We securely control the image capture process and run a ‘liveness check’ on the selfie image submitted. Liveness checks or ‘presentation attack detection’ ensure that the person submitting the selfie was genuinely present and facing the camera at the time the image was captured. This prevents the use of deepfakes or masks when submitting a selfie, ensuring the biometric data is real and the person is genuinely present at the time the data is detected and captured.
“One in seven consumers reported they have been a victim of fraud in the past year and 85% of consumers we surveyed said they prefer brands with advanced identity verification.”
Speed and convenience matter as much as security for successful brands looking to build customer relationships based on trust. So, a great onboarding experience and a safe onboarding experience both matter, to business and consumers.
Best practice digital customer onboarding optimises customer journeys for speed and security, responding to trust and fraud signals and dynamically adjusting between data-centric identity verification and identity document proofing routes, to maximise customer conversion while reducing the risk of fraud.
By taking a multi-layered approach to digital identity, trusted third-party identity data verification can be added to the proofing process; by adding data, a business can establish trust in the longer term existence and credibility of the identity or red flag that no such history or confirmatory data exists.

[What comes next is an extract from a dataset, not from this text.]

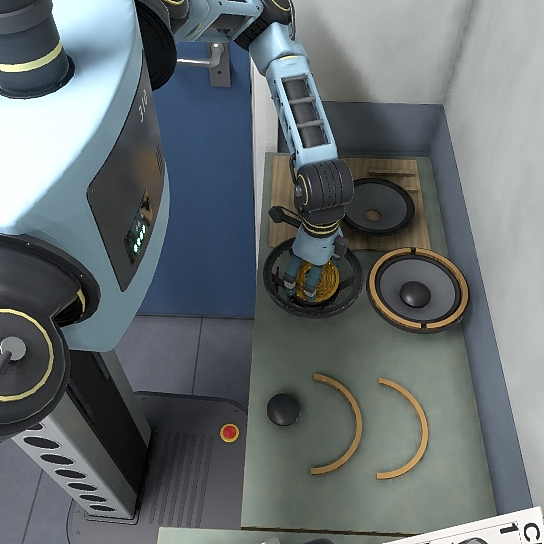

Consumers are looking for security as well as convenience, however. One in seven consumers reported they have been a victim of fraud in the past year and 85% of consumers we surveyed said they prefer brands with advanced identity verification.
Brands that display a visible commitment to identity security and deploy a robust identity-proofing process can not only protect against criminals but also build reputational credibility in the eyes of genuine customers who feel safer knowing that they are protected from fraud.

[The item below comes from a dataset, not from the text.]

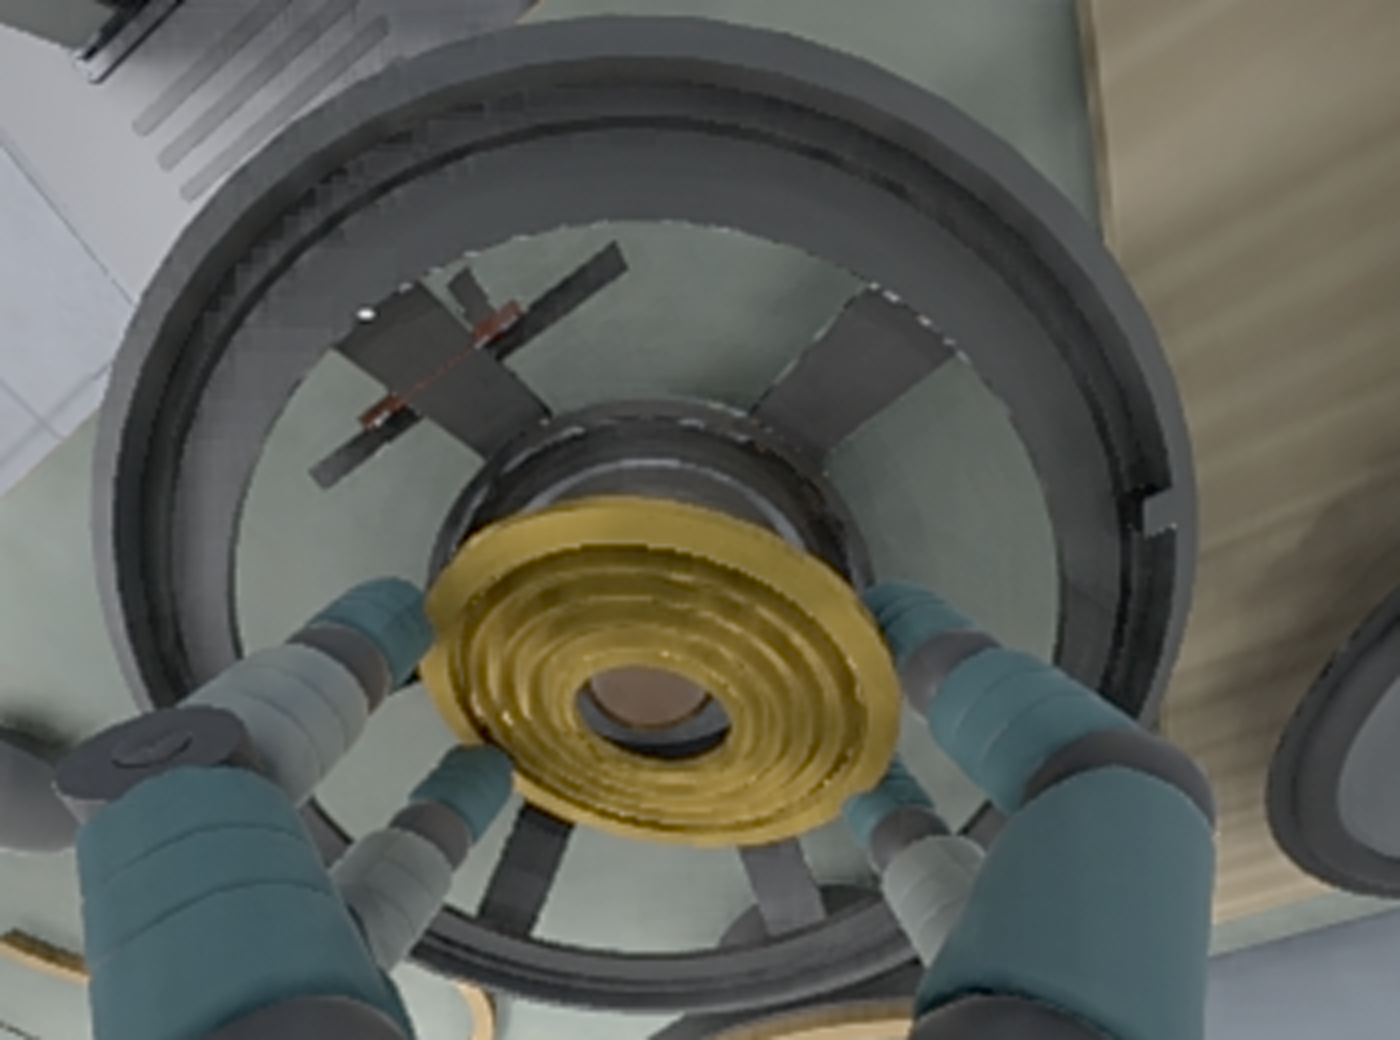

Digital identity verification is the process of proving that an identity is real without ever having to meet someone face-to-face. It helps to provide assurance that a person is who they say they are and that the personal information they have provided isn’t fake or stolen.
Identity proofing is process of affirming to a high degree of assurance that the person presenting themselves online is who they claim to be. It requires official document evidence that the identity being presented exists, that the person claiming the identity is the legitimate owner and that she is genuinely present at the time.

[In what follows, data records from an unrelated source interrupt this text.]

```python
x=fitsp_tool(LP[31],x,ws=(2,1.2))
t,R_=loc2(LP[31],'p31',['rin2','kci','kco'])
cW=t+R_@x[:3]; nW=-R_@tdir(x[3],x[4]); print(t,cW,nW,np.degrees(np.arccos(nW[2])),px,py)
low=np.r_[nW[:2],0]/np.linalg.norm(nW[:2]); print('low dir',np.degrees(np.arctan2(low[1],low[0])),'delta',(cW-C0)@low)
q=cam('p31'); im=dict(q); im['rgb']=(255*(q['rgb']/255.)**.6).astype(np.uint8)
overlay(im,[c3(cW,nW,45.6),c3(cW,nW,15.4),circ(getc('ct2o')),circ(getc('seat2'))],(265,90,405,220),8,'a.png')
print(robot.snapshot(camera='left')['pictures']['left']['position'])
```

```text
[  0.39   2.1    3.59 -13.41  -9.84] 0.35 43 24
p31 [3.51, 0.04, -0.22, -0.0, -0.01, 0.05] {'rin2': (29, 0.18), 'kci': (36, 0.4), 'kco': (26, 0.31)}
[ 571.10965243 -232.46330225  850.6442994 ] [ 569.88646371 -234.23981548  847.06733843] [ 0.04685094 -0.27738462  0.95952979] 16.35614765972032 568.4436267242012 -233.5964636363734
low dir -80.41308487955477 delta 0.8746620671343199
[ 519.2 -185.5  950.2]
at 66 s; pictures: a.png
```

Biometric identity authentication is the process of verifying identity by comparing known and trusted biological characteristics against those presented by someone claiming an identity. These biological characteristics traditionally include facial characteristics, fingerprints, irises, and voice prints.
Identity fraud is the intentional use by one person of another person's personal identifiable information or identity credentials, with or without the express consent of the legitimate holder, to commit a crime or to deceive or defraud another person or organisation.